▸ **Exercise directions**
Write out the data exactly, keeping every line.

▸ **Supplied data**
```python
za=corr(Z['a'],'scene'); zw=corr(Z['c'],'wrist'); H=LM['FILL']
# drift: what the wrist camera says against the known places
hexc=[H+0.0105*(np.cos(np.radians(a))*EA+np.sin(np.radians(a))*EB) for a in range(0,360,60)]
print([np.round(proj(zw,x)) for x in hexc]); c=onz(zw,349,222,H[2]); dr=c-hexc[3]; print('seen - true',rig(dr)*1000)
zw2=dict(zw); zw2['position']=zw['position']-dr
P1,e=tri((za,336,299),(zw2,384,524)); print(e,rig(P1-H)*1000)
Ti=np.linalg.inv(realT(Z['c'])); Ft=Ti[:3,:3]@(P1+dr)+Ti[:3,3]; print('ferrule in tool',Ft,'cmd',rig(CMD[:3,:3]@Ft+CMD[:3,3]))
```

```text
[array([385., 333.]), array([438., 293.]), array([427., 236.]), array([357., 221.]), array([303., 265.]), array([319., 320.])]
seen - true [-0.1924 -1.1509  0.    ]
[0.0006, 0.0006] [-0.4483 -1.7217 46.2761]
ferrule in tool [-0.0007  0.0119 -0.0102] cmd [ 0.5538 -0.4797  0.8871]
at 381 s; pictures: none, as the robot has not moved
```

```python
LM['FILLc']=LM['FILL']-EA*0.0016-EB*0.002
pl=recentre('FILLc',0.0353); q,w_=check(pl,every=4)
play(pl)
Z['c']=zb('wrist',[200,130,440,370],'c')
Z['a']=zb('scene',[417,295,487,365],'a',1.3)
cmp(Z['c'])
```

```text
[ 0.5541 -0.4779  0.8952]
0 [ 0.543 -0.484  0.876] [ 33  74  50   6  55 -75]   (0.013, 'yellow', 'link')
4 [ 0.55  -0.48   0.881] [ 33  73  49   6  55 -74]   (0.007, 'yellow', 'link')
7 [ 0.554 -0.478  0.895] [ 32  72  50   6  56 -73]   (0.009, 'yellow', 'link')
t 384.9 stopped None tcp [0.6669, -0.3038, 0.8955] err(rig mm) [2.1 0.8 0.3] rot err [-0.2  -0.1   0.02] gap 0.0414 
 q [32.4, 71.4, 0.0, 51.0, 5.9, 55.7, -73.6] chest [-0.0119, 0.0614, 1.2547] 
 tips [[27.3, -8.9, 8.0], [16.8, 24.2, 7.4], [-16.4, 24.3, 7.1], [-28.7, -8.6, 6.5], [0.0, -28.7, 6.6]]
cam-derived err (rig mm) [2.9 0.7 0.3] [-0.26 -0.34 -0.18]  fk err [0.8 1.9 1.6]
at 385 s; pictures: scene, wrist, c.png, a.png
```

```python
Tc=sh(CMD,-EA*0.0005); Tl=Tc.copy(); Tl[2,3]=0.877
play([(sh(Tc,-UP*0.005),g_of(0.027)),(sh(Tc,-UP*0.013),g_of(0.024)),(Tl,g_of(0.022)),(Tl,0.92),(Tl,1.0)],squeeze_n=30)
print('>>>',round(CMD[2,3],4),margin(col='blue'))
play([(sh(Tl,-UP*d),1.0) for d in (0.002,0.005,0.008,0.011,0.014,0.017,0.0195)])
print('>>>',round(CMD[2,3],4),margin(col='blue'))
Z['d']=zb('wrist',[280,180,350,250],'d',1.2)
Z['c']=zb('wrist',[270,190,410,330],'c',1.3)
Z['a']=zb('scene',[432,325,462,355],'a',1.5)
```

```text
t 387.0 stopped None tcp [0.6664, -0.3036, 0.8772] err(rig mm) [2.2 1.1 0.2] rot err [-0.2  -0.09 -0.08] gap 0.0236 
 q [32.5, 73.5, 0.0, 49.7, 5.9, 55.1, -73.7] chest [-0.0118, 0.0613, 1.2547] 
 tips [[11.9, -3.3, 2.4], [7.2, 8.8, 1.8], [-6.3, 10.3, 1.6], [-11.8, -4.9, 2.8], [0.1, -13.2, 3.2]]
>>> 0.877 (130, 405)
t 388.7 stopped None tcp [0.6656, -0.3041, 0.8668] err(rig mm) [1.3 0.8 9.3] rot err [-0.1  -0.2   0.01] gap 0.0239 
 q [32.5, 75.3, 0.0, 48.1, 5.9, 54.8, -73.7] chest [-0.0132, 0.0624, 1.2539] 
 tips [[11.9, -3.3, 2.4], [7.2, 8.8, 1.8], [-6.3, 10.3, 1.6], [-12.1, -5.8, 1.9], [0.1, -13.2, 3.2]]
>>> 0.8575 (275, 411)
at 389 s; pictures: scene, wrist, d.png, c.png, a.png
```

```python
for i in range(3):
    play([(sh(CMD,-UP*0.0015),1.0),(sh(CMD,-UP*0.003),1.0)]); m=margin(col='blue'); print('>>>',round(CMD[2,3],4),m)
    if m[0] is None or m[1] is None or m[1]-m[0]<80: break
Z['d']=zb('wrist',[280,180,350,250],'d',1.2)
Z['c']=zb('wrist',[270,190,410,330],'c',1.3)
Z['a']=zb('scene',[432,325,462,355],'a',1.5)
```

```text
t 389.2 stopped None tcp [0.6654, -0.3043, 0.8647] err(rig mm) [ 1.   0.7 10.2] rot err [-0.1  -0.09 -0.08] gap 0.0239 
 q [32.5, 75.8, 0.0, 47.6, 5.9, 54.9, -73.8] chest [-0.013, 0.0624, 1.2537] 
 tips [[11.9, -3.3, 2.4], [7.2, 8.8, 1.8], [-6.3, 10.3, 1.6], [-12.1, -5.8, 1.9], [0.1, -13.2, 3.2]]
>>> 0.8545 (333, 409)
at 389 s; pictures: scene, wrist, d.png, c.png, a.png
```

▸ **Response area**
```python
za=corr(Z['a'],'scene'); zw=corr(Z['c'],'wrist'); H=LM['FILL']
# drift: what the wrist camera says against the known places
hexc=[H+0.0105*(np.cos(np.radians(a))*EA+np.sin(np.radians(a))*EB) for a in range(0,360,60)]
print([np.round(proj(zw,x)) for x in hexc]); c=onz(zw,349,222,H[2]); dr=c-hexc[3]; print('seen - true',rig(dr)*1000)
zw2=dict(zw); zw2['position']=zw['position']-dr
P1,e=tri((za,336,299),(zw2,384,524)); print(e,rig(P1-H)*1000)
Ti=np.linalg.inv(realT(Z['c'])); Ft=Ti[:3,:3]@(P1+dr)+Ti[:3,3]; print('ferrule in tool',Ft,'cmd',rig(CMD[:3,:3]@Ft+CMD[:3,3]))
```

```text
[array([385., 333.]), array([438., 293.]), array([427., 236.]), array([357., 221.]), array([303., 265.]), array([319., 320.])]
seen - true [-0.1924 -1.1509  0.    ]
[0.0006, 0.0006] [-0.4483 -1.7217 46.2761]
ferrule in tool [-0.0007  0.0119 -0.0102] cmd [ 0.5538 -0.4797  0.8871]
at 381 s; pictures: none, as the robot has not moved
```

```python
LM['FILLc']=LM['FILL']-EA*0.0016-EB*0.002
pl=recentre('FILLc',0.0353); q,w_=check(pl,every=4)
play(pl)
Z['c']=zb('wrist',[200,130,440,370],'c')
Z['a']=zb('scene',[417,295,487,365],'a',1.3)
cmp(Z['c'])
```

```text
[ 0.5541 -0.4779  0.8952]
0 [ 0.543 -0.484  0.876] [ 33  74  50   6  55 -75]   (0.013, 'yellow', 'link')
4 [ 0.55  -0.48   0.881] [ 33  73  49   6  55 -74]   (0.007, 'yellow', 'link')
7 [ 0.554 -0.478  0.895] [ 32  72  50   6  56 -73]   (0.009, 'yellow', 'link')
t 384.9 stopped None tcp [0.6669, -0.3038, 0.8955] err(rig mm) [2.1 0.8 0.3] rot err [-0.2  -0.1   0.02] gap 0.0414 
 q [32.4, 71.4, 0.0, 51.0, 5.9, 55.7, -73.6] chest [-0.0119, 0.0614, 1.2547] 
 tips [[27.3, -8.9, 8.0], [16.8, 24.2, 7.4], [-16.4, 24.3, 7.1], [-28.7, -8.6, 6.5], [0.0, -28.7, 6.6]]
cam-derived err (rig mm) [2.9 0.7 0.3] [-0.26 -0.34 -0.18]  fk err [0.8 1.9 1.6]
at 385 s; pictures: scene, wrist, c.png, a.png
```

```python
Tc=sh(CMD,-EA*0.0005); Tl=Tc.copy(); Tl[2,3]=0.877
play([(sh(Tc,-UP*0.005),g_of(0.027)),(sh(Tc,-UP*0.013),g_of(0.024)),(Tl,g_of(0.022)),(Tl,0.92),(Tl,1.0)],squeeze_n=30)
print('>>>',round(CMD[2,3],4),margin(col='blue'))
play([(sh(Tl,-UP*d),1.0) for d in (0.002,0.005,0.008,0.011,0.014,0.017,0.0195)])
print('>>>',round(CMD[2,3],4),margin(col='blue'))
Z['d']=zb('wrist',[280,180,350,250],'d',1.2)
Z['c']=zb('wrist',[270,190,410,330],'c',1.3)
Z['a']=zb('scene',[432,325,462,355],'a',1.5)
```

```text
t 387.0 stopped None tcp [0.6664, -0.3036, 0.8772] err(rig mm) [2.2 1.1 0.2] rot err [-0.2  -0.09 -0.08] gap 0.0236 
 q [32.5, 73.5, 0.0, 49.7, 5.9, 55.1, -73.7] chest [-0.0118, 0.0613, 1.2547] 
 tips [[11.9, -3.3, 2.4], [7.2, 8.8, 1.8], [-6.3, 10.3, 1.6], [-11.8, -4.9, 2.8], [0.1, -13.2, 3.2]]
>>> 0.877 (130, 405)
t 388.7 stopped None tcp [0.6656, -0.3041, 0.8668] err(rig mm) [1.3 0.8 9.3] rot err [-0.1  -0.2   0.01] gap 0.0239 
 q [32.5, 75.3, 0.0, 48.1, 5.9, 54.8, -73.7] chest [-0.0132, 0.0624, 1.2539] 
 tips [[11.9, -3.3, 2.4], [7.2, 8.8, 1.8], [-6.3, 10.3, 1.6], [-12.1, -5.8, 1.9], [0.1, -13.2, 3.2]]
>>> 0.8575 (275, 411)
at 389 s; pictures: scene, wrist, d.png, c.png, a.png
```

```python
for i in range(3):
    play([(sh(CMD,-UP*0.0015),1.0),(sh(CMD,-UP*0.003),1.0)]); m=margin(col='blue'); print('>>>',round(CMD[2,3],4),m)
    if m[0] is None or m[1] is None or m[1]-m[0]<80: break
Z['d']=zb('wrist',[280,180,350,250],'d',1.2)
Z['c']=zb('wrist',[270,190,410,330],'c',1.3)
Z['a']=zb('scene',[432,325,462,355],'a',1.5)
```

```text
t 389.2 stopped None tcp [0.6654, -0.3043, 0.8647] err(rig mm) [ 1.   0.7 10.2] rot err [-0.1  -0.09 -0.08] gap 0.0239 
 q [32.5, 75.8, 0.0, 47.6, 5.9, 54.9, -73.8] chest [-0.013, 0.0624, 1.2537] 
 tips [[11.9, -3.3, 2.4], [7.2, 8.8, 1.8], [-6.3, 10.3, 1.6], [-12.1, -5.8, 1.9], [0.1, -13.2, 3.2]]
>>> 0.8545 (333, 409)
at 389 s; pictures: scene, wrist, d.png, c.png, a.png
```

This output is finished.